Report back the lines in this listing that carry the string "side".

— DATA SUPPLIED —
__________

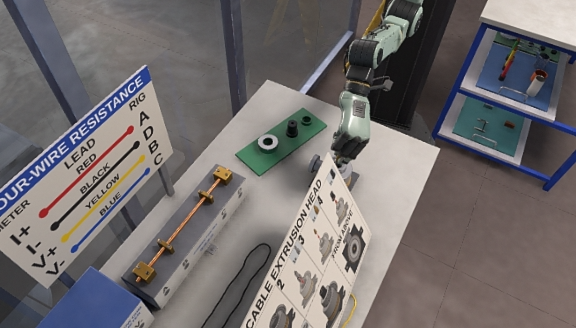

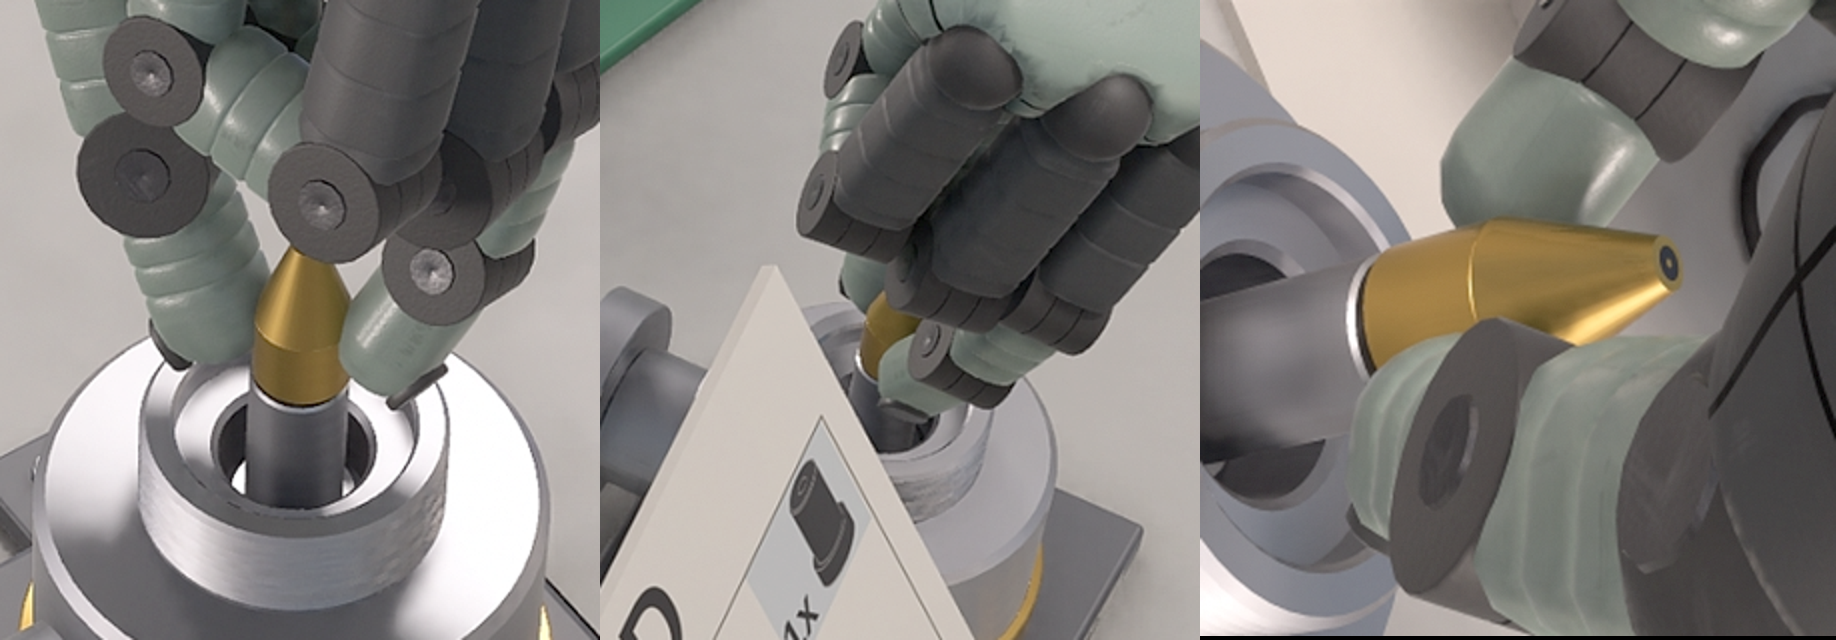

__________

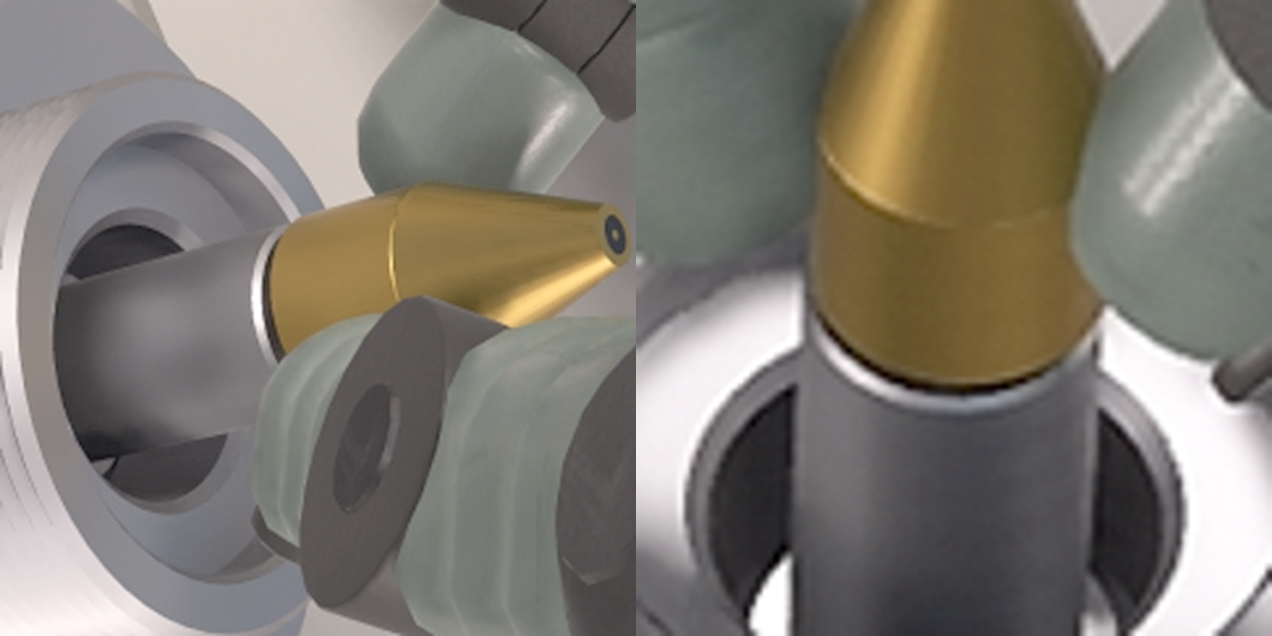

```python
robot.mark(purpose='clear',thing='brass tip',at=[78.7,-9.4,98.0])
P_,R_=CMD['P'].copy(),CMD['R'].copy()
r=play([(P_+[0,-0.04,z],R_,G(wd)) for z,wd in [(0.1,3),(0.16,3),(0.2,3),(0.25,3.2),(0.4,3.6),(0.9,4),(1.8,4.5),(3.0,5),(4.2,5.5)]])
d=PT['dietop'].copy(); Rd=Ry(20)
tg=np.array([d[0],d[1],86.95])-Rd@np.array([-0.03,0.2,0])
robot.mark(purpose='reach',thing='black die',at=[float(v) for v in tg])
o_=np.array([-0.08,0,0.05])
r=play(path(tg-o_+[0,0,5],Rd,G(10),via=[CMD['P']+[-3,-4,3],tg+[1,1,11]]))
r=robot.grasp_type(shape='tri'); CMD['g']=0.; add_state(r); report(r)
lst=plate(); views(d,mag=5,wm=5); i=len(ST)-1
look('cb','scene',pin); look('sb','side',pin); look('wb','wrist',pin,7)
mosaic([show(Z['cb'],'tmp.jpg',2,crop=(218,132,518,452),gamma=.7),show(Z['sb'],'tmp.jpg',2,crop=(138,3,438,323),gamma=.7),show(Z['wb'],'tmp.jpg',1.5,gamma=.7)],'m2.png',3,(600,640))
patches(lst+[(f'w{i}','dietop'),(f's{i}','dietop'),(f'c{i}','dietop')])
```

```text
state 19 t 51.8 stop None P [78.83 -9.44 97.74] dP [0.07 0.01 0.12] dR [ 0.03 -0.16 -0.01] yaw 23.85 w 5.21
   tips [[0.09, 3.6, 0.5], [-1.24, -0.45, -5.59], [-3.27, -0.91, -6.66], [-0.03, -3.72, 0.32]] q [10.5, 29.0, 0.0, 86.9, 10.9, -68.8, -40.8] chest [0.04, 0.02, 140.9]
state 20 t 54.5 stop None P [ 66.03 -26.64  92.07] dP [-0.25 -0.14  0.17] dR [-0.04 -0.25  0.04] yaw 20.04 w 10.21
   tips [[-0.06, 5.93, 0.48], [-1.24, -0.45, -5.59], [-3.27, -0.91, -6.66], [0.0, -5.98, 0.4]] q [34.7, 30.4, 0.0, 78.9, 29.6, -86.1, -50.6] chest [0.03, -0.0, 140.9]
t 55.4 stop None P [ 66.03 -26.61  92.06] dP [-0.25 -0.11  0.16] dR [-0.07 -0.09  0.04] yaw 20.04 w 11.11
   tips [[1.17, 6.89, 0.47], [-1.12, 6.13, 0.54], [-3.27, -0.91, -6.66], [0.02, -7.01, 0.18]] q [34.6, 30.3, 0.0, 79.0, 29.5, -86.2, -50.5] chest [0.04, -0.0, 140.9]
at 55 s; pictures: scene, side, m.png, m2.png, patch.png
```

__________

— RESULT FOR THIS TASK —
look('cb','scene',pin); look('sb','side',pin); look('wb','wrist',pin,7)
at 55 s; pictures: scene, side, m.png, m2.png, patch.png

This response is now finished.